The US stock market has risen to new highs on Wednesday
The U.S. stock market rose to record highs on Wednesday after the Federal Reserve announced that it would begin to cut emergency aid to the economy since the coronavirus pandemic broke out.
The central bank's announcement was in line with market expectations.
"The announcement of a reduction in bond purchases has already been largely included in stock prices and should come as no surprise to anyone," said Chris Zaccarelli of the Independent Advisor Alliance.
The S&P 500 index rose 0.6 percent to 4,660.57 points. Shares of technology companies and companies that are directly dependent on consumer spending contributed significantly to the growth of the index. The Dow Jones Industrial Index gained 0.3 percent to close at 36,157.58 points, and the technology
Nasdaq rose one percent to 15,811.58 points.
Small business stocks outperformed the rest of the market, indicating that investors expect the economy to grow. The Russell 2000 Small Business Index rose 1.8 percent to 2,404.28 points.
Asian stock markets rose on Thursday. The main Japanese index Nikkei 225 gained almost one percent, the Hong Kong Hang Seng index rose by 0.67 percent and the index of the Chinese stock exchange Shanghai Composite gained 0.8 percent.
European stocks reached new highs on Thursday for the fourth day in a row. The mood in the markets was supported mainly by Wednesday's decision of the US Federal Reserve.

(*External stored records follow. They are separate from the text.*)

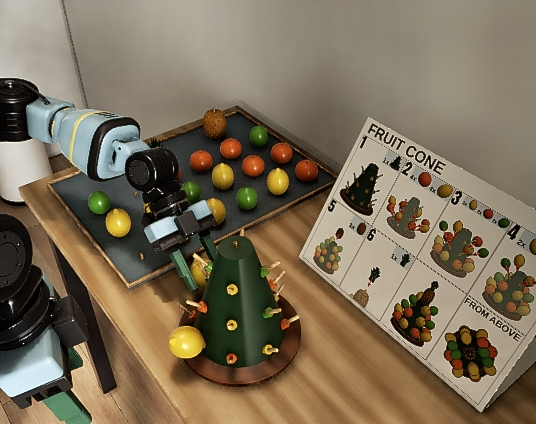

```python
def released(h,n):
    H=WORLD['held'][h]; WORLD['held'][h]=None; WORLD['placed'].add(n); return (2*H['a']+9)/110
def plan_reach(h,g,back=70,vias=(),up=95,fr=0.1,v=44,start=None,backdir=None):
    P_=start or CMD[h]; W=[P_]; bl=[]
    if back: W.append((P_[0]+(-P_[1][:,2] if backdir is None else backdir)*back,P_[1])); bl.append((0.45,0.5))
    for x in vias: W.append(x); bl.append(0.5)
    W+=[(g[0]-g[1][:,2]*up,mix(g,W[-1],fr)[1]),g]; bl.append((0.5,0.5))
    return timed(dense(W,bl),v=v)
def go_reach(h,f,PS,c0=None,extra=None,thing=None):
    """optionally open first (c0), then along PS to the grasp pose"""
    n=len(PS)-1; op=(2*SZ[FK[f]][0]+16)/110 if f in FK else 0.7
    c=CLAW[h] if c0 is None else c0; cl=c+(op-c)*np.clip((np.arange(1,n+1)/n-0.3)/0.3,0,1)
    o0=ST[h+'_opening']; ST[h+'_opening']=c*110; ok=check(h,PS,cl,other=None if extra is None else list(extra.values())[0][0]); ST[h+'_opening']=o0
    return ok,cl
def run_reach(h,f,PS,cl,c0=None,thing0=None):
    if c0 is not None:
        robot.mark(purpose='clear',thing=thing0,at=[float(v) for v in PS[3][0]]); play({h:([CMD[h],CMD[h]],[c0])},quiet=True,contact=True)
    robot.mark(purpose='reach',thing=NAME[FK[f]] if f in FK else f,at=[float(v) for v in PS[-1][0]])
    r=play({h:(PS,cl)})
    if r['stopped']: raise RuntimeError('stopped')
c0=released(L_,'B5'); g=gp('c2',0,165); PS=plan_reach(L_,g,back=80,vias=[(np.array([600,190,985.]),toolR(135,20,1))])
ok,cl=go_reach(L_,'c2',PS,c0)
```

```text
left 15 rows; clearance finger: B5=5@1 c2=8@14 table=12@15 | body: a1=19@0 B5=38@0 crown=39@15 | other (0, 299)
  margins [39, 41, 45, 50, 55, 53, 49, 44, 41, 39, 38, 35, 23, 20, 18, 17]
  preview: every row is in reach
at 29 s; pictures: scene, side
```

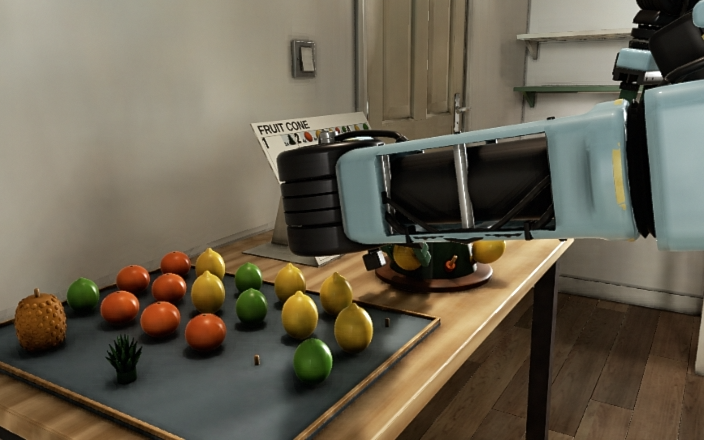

The pan-European STOXX Europe 600 index improved by 0.5% and reached 484.03 points. Real estate titles have strengthened significantly. The EuroStoxx 50 eurozone blue-chip index was up 0.42% to 4327.99 points.
After opening, the key German index Dax reached a record 16,050.60 points. He later lost part of his profits and was up 0.25% to 15,999.61 points.
The main French CAC 40 index was by 0.44%, the Italian FTSE MIB by 0.40%, the Spanish
IBEX 35 by 0.50% and the British FTSE 100 by 0.39%.
The European Central Bank (ECB) also signaled on Wednesday that it is unlikely to start raising interest rates next year.